6 Amazing Post-Fame Careers Of One-Hit Wonders
Being a one-hit wonder is a trivia-night badge of honor. You can always take solace in knowing that, somewhere, a drunk 24-year-old is saying, "'Take On Me' by A-Ha!" and scoring a point for his team. But aside from that, not a lot comes from having the descriptor "They did one big thing and nothing else of note" attached to you.
But sometimes you rise above having a three-minute section in VH1's I'm Just OK With The '80s. Sometimes, you do what these six people did and rise above every expectation that was ever set for you after you and your annoying song fades from the limelight.
Gerardo Is Responsible For Some Of The Biggest Hits From The 2000s
Describing the appeal of Gerardo to people is impossible.

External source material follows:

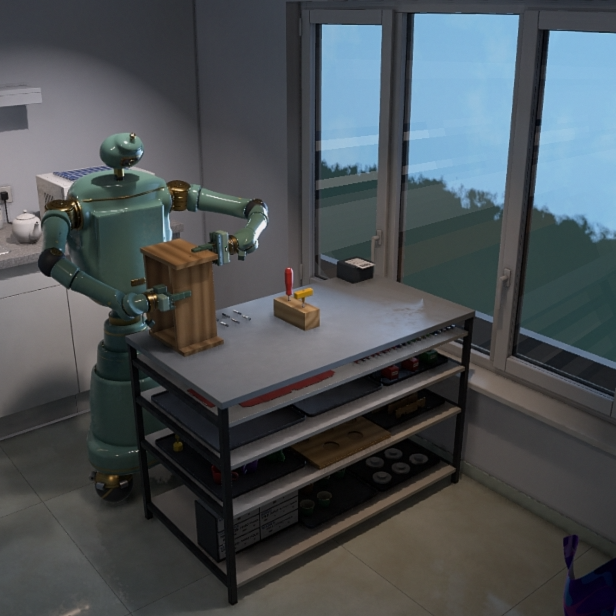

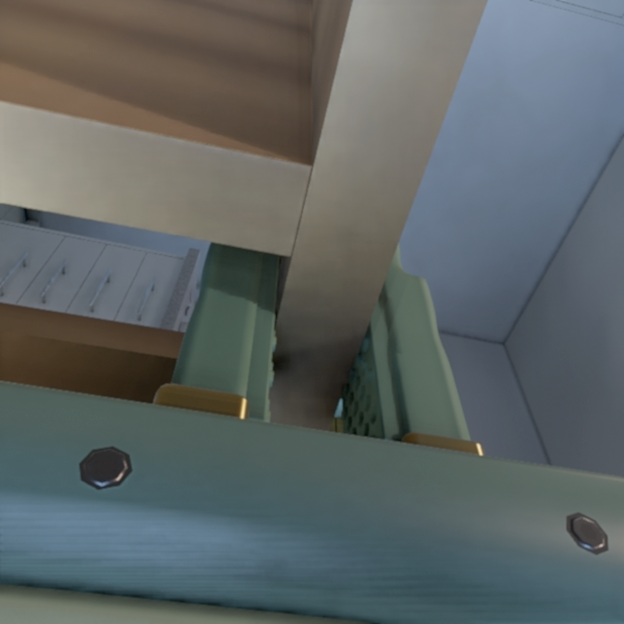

He's a bunch of adjectives and jackets that have been blended together and told to embarrass their back-up dancers' movements, no matter what. "Rico Suave" is a baffling exercise in entertainment, meant to engage a demographic that had decided that the keys to attracting a woman's interest were bandanas ...
... and father-slapping.
As trumpets yell what must be "Help!" in trumpet language, Gerardo shifts from side to side and foot to foot, creepily rapping about not doing drugs and "eating [women] raw like sushi." No part of that phrase sounds appetizing, which if you're making a reference to cunnilingus, should be a top priority. If I had heard that as a child, my first response would've been, "Well, I guess I'm done with women and/or basic human interaction, then." Every English line in "Rico Suave" could be followed with "And I keep 'em in my basement!" and nothing would sound out of place. Try it if you're bored or Gerardo sometime.
What Came Next:
He signed Enrique Iglesias and Bubba Sparxxx and gave them their first major doses of attention. As an A&R executive for Interscope Records, he was the one to discover these two powerhouses. And I use the word "powerhouses" in a deadly serious fashion. I once watched a girl choke on her Jello shot because she was more interested in yelling "WHOO!" than getting oxygen when "I Like It" started playing in a crowded bar. And Sparxxx's "Ms. New Booty" was basically the anthem of my North Carolina high school in junior year. You can argue about whether or not Enrique is actually a good entertainer or just vice president of Pitbull's Fan Club all you want, but Gerardo helped bring us "Bailamos," a song that's the tl;dr of this part of the entry. Nothing else needs to be said.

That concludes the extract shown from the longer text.